Beltrán introduced this "simplifying idea" having been influenced by American Mid-century Modernism, which he became "acquainted with during the 1950s and '60s in the USA through abstract art or chromatic abstraction." Other trends of the time such as concrete art, optical art, minimalism and pop art were added to this. Below is a diagram of the influences that are evidenced in the forthcoming critical monograph:

As Diaz and Martinez write in their introduction to the monograph, "Photographism is a term chosen by Tobias M. Barthel to define graphic art that effectively evolves from photomontage and the photogram to endow design with a unitary and functional representative quality that we could call photo-typographic." Beltrán employs raw photography to provoke a sense of objectivity and applies techniques such as "photocontrast" in an intense black strongly contrasted with flat-colored backgrounds, all with the aim of simplifying as much as possible and "endowing the images with an intense dramatism" in the style of North American pop art.

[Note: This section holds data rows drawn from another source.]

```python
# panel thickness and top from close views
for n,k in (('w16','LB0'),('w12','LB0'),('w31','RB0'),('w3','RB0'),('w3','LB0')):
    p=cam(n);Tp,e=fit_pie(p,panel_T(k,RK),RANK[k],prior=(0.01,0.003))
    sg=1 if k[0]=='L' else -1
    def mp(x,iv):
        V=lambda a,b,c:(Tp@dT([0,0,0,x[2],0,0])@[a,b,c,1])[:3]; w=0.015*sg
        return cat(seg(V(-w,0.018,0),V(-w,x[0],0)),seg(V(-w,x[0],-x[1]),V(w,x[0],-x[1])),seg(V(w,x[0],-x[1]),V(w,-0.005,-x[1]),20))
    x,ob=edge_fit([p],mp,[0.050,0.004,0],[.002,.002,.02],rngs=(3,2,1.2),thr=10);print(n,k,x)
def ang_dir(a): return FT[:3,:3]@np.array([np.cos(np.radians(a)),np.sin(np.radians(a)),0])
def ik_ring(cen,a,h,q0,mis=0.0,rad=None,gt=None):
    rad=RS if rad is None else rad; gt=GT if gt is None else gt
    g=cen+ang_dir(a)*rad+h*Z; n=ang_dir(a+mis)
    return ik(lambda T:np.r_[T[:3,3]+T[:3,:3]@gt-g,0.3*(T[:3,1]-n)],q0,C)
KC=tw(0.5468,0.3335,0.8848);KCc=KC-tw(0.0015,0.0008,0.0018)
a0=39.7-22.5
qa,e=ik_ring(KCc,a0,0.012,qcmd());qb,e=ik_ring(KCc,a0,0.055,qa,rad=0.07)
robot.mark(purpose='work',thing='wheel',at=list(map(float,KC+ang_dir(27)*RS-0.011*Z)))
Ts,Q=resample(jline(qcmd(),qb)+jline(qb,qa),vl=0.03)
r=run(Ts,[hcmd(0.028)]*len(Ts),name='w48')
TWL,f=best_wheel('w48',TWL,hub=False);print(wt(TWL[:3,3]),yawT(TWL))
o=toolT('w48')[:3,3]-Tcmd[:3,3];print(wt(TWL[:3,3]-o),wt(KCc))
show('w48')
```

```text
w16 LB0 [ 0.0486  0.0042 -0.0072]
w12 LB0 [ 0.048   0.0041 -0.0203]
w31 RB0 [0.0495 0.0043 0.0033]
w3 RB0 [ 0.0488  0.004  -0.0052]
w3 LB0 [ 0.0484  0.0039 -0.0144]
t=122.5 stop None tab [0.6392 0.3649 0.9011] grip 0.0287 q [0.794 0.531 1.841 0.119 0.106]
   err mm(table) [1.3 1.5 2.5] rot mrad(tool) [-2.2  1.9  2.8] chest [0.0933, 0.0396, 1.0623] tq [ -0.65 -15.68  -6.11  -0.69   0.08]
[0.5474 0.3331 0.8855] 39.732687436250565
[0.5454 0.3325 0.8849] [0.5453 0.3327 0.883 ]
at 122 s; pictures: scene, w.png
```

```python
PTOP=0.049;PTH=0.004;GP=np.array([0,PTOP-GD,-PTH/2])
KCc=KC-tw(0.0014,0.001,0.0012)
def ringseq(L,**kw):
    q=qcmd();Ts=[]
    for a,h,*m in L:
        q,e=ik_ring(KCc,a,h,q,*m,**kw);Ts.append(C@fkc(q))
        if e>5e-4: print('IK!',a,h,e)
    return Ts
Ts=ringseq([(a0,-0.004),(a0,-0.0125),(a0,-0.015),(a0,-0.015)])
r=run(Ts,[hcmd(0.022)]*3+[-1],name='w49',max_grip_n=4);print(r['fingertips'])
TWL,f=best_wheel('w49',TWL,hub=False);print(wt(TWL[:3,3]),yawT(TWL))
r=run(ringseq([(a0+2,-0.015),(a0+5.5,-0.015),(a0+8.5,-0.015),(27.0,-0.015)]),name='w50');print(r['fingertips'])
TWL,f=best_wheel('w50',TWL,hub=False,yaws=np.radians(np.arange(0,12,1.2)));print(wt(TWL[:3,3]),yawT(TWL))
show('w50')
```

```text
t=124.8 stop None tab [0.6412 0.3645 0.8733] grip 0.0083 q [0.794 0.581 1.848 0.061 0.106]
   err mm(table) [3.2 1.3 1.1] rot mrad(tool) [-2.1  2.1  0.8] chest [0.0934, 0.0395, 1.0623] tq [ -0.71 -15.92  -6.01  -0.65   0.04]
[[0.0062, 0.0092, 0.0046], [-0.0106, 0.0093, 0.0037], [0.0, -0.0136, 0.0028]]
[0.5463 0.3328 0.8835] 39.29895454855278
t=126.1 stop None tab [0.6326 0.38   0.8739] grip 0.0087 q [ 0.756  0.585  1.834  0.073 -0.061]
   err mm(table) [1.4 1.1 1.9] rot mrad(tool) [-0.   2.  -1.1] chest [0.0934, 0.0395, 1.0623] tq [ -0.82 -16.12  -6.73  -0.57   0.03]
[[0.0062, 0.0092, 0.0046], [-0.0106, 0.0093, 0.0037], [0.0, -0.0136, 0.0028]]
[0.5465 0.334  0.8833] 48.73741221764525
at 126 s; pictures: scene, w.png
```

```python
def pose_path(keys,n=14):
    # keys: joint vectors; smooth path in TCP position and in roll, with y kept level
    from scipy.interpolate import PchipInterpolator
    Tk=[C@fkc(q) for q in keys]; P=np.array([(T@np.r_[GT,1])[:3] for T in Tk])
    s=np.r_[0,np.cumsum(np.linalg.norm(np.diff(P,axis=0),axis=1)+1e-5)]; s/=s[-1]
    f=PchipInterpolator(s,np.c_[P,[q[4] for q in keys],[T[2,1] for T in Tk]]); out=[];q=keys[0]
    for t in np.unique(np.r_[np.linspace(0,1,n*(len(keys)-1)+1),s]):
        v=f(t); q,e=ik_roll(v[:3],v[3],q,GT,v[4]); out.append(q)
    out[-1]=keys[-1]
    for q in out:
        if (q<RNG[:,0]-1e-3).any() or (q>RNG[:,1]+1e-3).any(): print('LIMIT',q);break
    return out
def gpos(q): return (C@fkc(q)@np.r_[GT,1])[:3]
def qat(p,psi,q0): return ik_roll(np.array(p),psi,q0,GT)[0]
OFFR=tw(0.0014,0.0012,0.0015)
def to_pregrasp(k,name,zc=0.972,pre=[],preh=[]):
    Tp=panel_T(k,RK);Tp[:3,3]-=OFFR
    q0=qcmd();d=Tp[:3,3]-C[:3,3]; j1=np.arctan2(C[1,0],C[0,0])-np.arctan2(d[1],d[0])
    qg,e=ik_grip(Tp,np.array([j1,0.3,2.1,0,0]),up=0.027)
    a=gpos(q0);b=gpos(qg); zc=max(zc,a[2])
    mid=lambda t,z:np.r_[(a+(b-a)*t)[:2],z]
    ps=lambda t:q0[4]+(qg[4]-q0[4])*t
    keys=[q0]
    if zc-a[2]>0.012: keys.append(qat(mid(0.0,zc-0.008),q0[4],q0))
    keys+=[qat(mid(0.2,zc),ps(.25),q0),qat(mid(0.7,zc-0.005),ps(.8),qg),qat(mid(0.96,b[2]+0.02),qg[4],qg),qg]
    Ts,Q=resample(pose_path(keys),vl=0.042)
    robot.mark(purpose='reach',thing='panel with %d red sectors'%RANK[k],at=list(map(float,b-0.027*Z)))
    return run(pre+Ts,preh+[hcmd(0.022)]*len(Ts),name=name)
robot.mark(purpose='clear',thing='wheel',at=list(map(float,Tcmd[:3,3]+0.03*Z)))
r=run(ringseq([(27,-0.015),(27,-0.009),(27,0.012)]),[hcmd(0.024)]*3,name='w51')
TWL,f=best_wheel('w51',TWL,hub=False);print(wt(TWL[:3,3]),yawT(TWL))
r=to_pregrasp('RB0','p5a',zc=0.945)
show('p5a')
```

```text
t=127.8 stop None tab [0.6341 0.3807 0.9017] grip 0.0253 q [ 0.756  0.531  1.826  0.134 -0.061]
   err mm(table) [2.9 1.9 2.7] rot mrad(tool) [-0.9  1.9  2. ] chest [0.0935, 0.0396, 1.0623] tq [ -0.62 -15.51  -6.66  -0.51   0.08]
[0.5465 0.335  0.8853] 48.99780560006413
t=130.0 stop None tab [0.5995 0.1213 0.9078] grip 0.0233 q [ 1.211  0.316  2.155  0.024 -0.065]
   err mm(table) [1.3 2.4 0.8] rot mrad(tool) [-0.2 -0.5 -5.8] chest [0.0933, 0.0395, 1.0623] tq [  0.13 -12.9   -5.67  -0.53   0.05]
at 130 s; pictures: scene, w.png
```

In the work on the pages excerpted below, the predominant technique is the "cartel maqueta": modifying a photograph to achieve an idealized allegorical image, or "iconospheres" that project various contextual influences, including Communism vs. Capitalism. "His aesthetic is didactic and effective in the achievement of the symbol-space, and his design is the individual and collective manifestation of a pictographism that fuses "letragrafía" and photographism," note Diaz and Martinez.

Simply put, they are powerful graphic and typographic concoctions that project a political or social message. Effective, si!